29. If no steps were taken, the death of the survivor would give rise to a prospective inheritance tax liability of some £600,000. IG wanted to cover this liability through an insurance policy. Accordingly on 12 December 1995 he executed a declaration of trust in respect of an Allied Dunbar insurance policy which he took out for this purpose.

30. The husband had a 20% interest in that policy, each of his 2 brothers 5%, the husband's 2 children 25% and 30%, with the other 2 grandchildren then living receiving 7 ½% each. A week later he and BG each made wills. They each divided their estate in the same proportions as the policy. In addition IG gave his shares in Vanbar Securities Ltd and Barivan Ltd to the husband. The only difference in their wills is that BG did not make this bequest in respect of her shares, quite possibly as a result of an error in the drafting.

31. In late 1998 IG suffered 2 strokes. In January and August 1999 he and BG appointed the husband as their attorney for the purposes of the Enduring Powers of Attorney Act 1985. The deeds gave the husband "general authority to act on my behalf in relation to all my property and affairs. I intend that this power shall continue even if I become mentally incapable".

32. In May 1999 IG further considered his financial affairs. On this occasion he took out 2 bonds with Axa Sun Life after discussions with financial advisors. They wrote a contemporaneous note.

"Discussed gifting and effective will planning, customers however wish to continue to rely on existing provisions made with whole of life policy. Customer's son, PG was present at all interviews and has been party to all decisions made by customers".

33. His parents wished to maintain their standard of living in the event of death or serious illness. "With current provision there would be a major shortfall in both areas if they did not wish to use the existing savings". They had decided not to proceed with further pension arrangements over and above their current pension fund - "they feel they would rather retain access to their capital in case the need came to draw a large sum in an emergency, therefore advice rejected". In the event they took out the 2 bonds, one for £300,000 and the second for £200,000. Both bonds were subsequently realised in January and June 2003 showing small losses.

34. IG wished to buy a bigger property than the bungalow where they were then living. As a result they built their own home in Stanmore. Following the death of his wife, IG sold his Stanmore property for £1.5m buying his present home in Chorley Wood for £1.4m. Both these latter 2 homes enabled him (and earlier his wife) to have living-in help. The cost of this is approaching £50,000 a year.

The history of the property purchases and sales

35. I turn now to the details of the transactions in chronological order. All the properties save the last were purchased in the name of the husband. The first property in Stepney was purchased in November 1999 for £230,000. It comprised a commercial unit with a 2 bedroomed flat above. The husband used the commercial part for his business. The flat upstairs was used occasionally by him and the wife.
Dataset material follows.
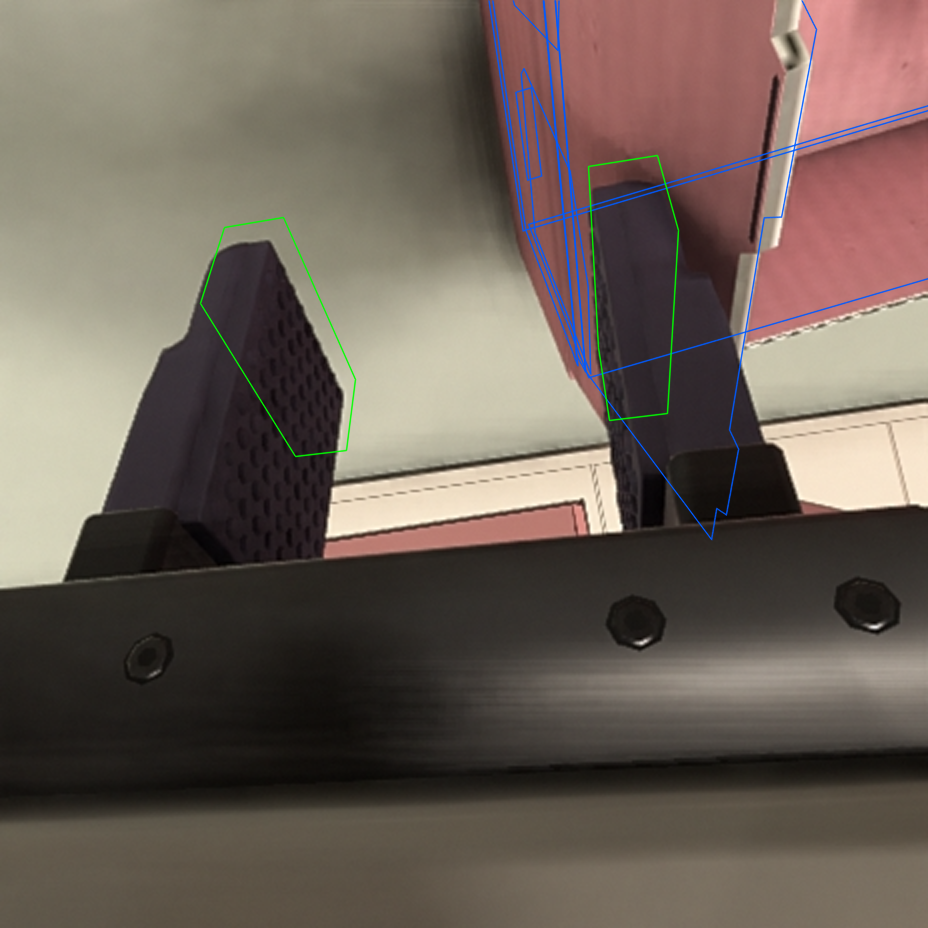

36. The Stepney area proved unpopular with the husband's employees. In October 2000 a second property was purchased in Spitalfields for £275,000. In September 2001 a third property at Spitalfields was purchased for £210,000 with a mortgage of some £178,000. It has not been sold. It was valued in March 2005 at £250,000 and is probably worth more now.

37. The second property was sold in July 2002 for £328,000. The same month £207,250 from the proceeds of sale were used to repay the mortgage on the matrimonial home. One of the issues is whether that was a loan or a gift. The balance of some £91,000 was paid into a bank account in the joint names of IG and BG, with a further sum of £29,200 going towards the purchase of the fourth property at Paddington in July 2003 at a cost of £355,000.

38. In July 2004 the first property was sold for £350,000. That sum was also paid into a joint account in the names of IG and BG.

39. Finally in 2005 there was completion on a fifth property at Fulham. Contracts were exchanged in the name of the husband but it was completed in the name of IG for a total cost of £753,000.

Summary of the property transactions

40. Mr Copley has drawn schedules showing the amounts of money concerned. £236,000 was paid in the purchase of the first property, the money coming 56% from BG and 44% from IG. It was sold for £351,000, netting a profit of £115,000. The £351,000 was paid into a joint account of IG and BG in July 2004.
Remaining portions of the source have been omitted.